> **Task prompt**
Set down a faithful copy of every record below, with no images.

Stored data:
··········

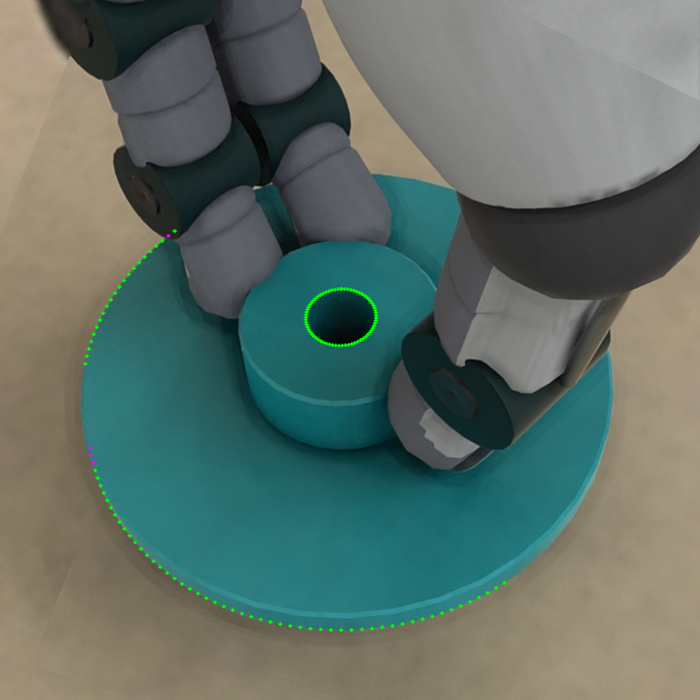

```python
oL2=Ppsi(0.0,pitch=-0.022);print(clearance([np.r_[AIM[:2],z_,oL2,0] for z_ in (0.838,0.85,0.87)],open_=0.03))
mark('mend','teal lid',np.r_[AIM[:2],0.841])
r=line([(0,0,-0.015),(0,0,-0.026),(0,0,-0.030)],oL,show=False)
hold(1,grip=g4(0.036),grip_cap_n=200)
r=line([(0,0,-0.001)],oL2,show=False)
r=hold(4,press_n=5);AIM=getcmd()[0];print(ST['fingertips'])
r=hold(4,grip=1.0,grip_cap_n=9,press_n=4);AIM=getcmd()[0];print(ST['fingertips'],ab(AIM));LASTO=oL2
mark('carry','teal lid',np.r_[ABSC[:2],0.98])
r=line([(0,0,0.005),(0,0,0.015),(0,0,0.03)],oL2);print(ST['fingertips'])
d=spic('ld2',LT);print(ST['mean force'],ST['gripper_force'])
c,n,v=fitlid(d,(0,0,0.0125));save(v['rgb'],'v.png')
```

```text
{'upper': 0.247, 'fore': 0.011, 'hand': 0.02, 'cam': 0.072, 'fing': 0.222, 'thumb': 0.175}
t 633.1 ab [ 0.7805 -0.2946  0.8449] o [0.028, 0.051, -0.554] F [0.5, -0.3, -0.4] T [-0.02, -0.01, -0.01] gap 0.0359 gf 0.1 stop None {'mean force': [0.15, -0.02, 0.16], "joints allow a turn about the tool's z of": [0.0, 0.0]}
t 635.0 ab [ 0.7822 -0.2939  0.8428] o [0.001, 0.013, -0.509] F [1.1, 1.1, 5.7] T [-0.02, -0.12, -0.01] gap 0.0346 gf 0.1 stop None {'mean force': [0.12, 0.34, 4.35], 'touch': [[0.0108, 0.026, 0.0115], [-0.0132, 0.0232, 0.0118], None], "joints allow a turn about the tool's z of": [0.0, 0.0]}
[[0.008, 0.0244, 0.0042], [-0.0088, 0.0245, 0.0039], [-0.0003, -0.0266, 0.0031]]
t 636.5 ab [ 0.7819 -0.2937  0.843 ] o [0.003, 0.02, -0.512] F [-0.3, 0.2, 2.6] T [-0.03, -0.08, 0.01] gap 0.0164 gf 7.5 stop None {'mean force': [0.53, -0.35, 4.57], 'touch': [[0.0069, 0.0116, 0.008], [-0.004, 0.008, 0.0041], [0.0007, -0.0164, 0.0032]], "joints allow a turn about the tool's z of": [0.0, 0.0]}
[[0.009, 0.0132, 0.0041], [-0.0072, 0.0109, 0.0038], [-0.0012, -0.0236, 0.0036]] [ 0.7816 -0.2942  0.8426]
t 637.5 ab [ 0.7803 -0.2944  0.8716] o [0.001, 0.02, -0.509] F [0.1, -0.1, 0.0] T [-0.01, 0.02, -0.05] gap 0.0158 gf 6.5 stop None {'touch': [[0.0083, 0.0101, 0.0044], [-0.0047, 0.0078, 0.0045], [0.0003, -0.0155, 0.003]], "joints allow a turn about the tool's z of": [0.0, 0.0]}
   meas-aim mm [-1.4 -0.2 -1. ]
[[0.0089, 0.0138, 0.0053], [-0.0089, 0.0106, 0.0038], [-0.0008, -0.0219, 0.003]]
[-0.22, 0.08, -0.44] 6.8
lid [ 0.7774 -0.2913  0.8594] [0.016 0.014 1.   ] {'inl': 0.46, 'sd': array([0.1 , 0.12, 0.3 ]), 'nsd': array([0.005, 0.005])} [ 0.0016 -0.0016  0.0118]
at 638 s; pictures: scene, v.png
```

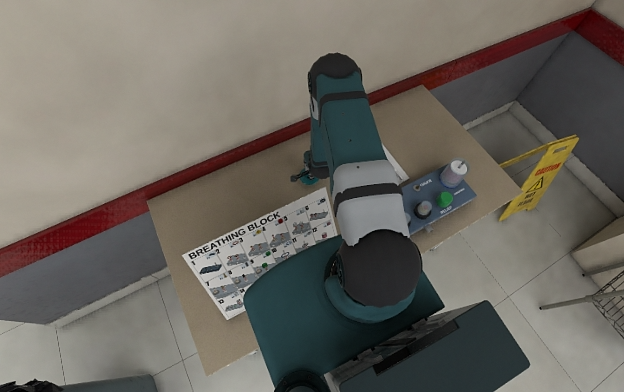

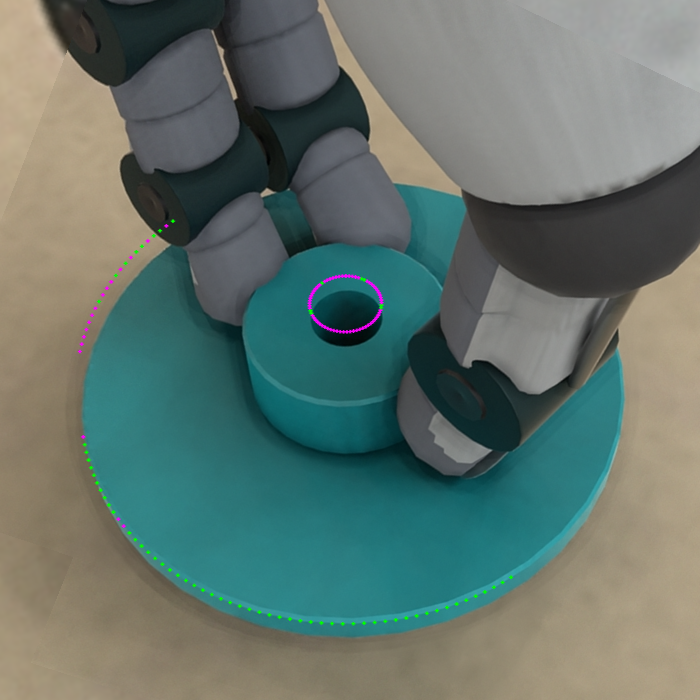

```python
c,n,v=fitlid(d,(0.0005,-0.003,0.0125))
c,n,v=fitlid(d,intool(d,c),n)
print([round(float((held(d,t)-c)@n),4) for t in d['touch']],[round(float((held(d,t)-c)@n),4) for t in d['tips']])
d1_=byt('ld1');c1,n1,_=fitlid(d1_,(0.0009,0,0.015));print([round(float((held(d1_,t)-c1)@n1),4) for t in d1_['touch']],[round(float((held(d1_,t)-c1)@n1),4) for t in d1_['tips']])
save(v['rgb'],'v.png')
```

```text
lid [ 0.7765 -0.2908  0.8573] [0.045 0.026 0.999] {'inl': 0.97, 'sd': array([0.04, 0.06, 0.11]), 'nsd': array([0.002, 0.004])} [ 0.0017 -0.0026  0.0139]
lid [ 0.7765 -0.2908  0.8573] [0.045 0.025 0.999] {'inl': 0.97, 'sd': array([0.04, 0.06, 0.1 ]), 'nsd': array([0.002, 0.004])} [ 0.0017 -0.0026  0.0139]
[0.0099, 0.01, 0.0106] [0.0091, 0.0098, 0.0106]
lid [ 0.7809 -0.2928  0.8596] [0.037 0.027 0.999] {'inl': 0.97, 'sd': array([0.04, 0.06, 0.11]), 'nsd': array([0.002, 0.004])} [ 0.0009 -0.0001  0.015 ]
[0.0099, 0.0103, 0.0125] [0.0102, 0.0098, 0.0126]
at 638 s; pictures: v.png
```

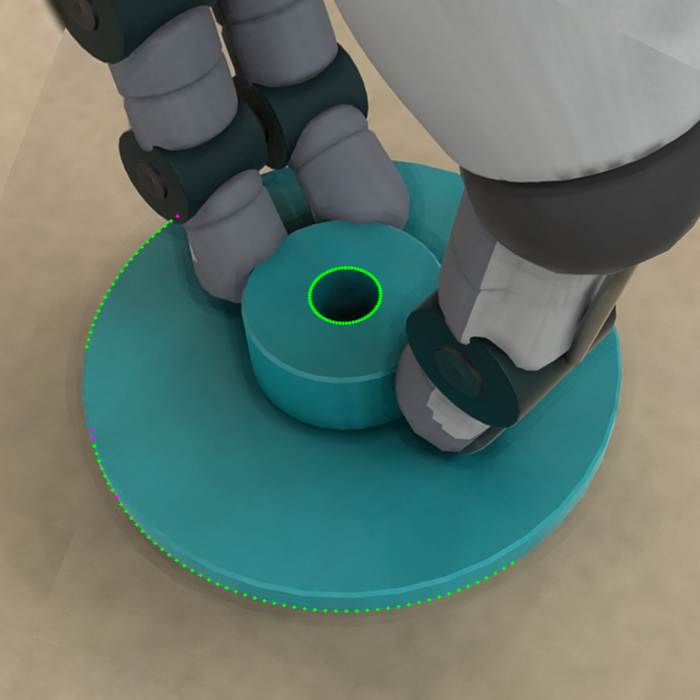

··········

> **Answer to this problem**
```python
oL2=Ppsi(0.0,pitch=-0.022);print(clearance([np.r_[AIM[:2],z_,oL2,0] for z_ in (0.838,0.85,0.87)],open_=0.03))
mark('mend','teal lid',np.r_[AIM[:2],0.841])
r=line([(0,0,-0.015),(0,0,-0.026),(0,0,-0.030)],oL,show=False)
hold(1,grip=g4(0.036),grip_cap_n=200)
r=line([(0,0,-0.001)],oL2,show=False)
r=hold(4,press_n=5);AIM=getcmd()[0];print(ST['fingertips'])
r=hold(4,grip=1.0,grip_cap_n=9,press_n=4);AIM=getcmd()[0];print(ST['fingertips'],ab(AIM));LASTO=oL2
mark('carry','teal lid',np.r_[ABSC[:2],0.98])
r=line([(0,0,0.005),(0,0,0.015),(0,0,0.03)],oL2);print(ST['fingertips'])
d=spic('ld2',LT);print(ST['mean force'],ST['gripper_force'])
c,n,v=fitlid(d,(0,0,0.0125));save(v['rgb'],'v.png')
```

```text
{'upper': 0.247, 'fore': 0.011, 'hand': 0.02, 'cam': 0.072, 'fing': 0.222, 'thumb': 0.175}
t 633.1 ab [ 0.7805 -0.2946  0.8449] o [0.028, 0.051, -0.554] F [0.5, -0.3, -0.4] T [-0.02, -0.01, -0.01] gap 0.0359 gf 0.1 stop None {'mean force': [0.15, -0.02, 0.16], "joints allow a turn about the tool's z of": [0.0, 0.0]}
t 635.0 ab [ 0.7822 -0.2939  0.8428] o [0.001, 0.013, -0.509] F [1.1, 1.1, 5.7] T [-0.02, -0.12, -0.01] gap 0.0346 gf 0.1 stop None {'mean force': [0.12, 0.34, 4.35], 'touch': [[0.0108, 0.026, 0.0115], [-0.0132, 0.0232, 0.0118], None], "joints allow a turn about the tool's z of": [0.0, 0.0]}
[[0.008, 0.0244, 0.0042], [-0.0088, 0.0245, 0.0039], [-0.0003, -0.0266, 0.0031]]
t 636.5 ab [ 0.7819 -0.2937  0.843 ] o [0.003, 0.02, -0.512] F [-0.3, 0.2, 2.6] T [-0.03, -0.08, 0.01] gap 0.0164 gf 7.5 stop None {'mean force': [0.53, -0.35, 4.57], 'touch': [[0.0069, 0.0116, 0.008], [-0.004, 0.008, 0.0041], [0.0007, -0.0164, 0.0032]], "joints allow a turn about the tool's z of": [0.0, 0.0]}
[[0.009, 0.0132, 0.0041], [-0.0072, 0.0109, 0.0038], [-0.0012, -0.0236, 0.0036]] [ 0.7816 -0.2942  0.8426]
t 637.5 ab [ 0.7803 -0.2944  0.8716] o [0.001, 0.02, -0.509] F [0.1, -0.1, 0.0] T [-0.01, 0.02, -0.05] gap 0.0158 gf 6.5 stop None {'touch': [[0.0083, 0.0101, 0.0044], [-0.0047, 0.0078, 0.0045], [0.0003, -0.0155, 0.003]], "joints allow a turn about the tool's z of": [0.0, 0.0]}
   meas-aim mm [-1.4 -0.2 -1. ]
[[0.0089, 0.0138, 0.0053], [-0.0089, 0.0106, 0.0038], [-0.0008, -0.0219, 0.003]]
[-0.22, 0.08, -0.44] 6.8
lid [ 0.7774 -0.2913  0.8594] [0.016 0.014 1.   ] {'inl': 0.46, 'sd': array([0.1 , 0.12, 0.3 ]), 'nsd': array([0.005, 0.005])} [ 0.0016 -0.0016  0.0118]
at 638 s; pictures: scene, v.png
```



```python
c,n,v=fitlid(d,(0.0005,-0.003,0.0125))
c,n,v=fitlid(d,intool(d,c),n)
print([round(float((held(d,t)-c)@n),4) for t in d['touch']],[round(float((held(d,t)-c)@n),4) for t in d['tips']])
d1_=byt('ld1');c1,n1,_=fitlid(d1_,(0.0009,0,0.015));print([round(float((held(d1_,t)-c1)@n1),4) for t in d1_['touch']],[round(float((held(d1_,t)-c1)@n1),4) for t in d1_['tips']])
save(v['rgb'],'v.png')
```

```text
lid [ 0.7765 -0.2908  0.8573] [0.045 0.026 0.999] {'inl': 0.97, 'sd': array([0.04, 0.06, 0.11]), 'nsd': array([0.002, 0.004])} [ 0.0017 -0.0026  0.0139]
lid [ 0.7765 -0.2908  0.8573] [0.045 0.025 0.999] {'inl': 0.97, 'sd': array([0.04, 0.06, 0.1 ]), 'nsd': array([0.002, 0.004])} [ 0.0017 -0.0026  0.0139]
[0.0099, 0.01, 0.0106] [0.0091, 0.0098, 0.0106]
lid [ 0.7809 -0.2928  0.8596] [0.037 0.027 0.999] {'inl': 0.97, 'sd': array([0.04, 0.06, 0.11]), 'nsd': array([0.002, 0.004])} [ 0.0009 -0.0001  0.015 ]
[0.0099, 0.0103, 0.0125] [0.0102, 0.0098, 0.0126]
at 638 s; pictures: v.png
```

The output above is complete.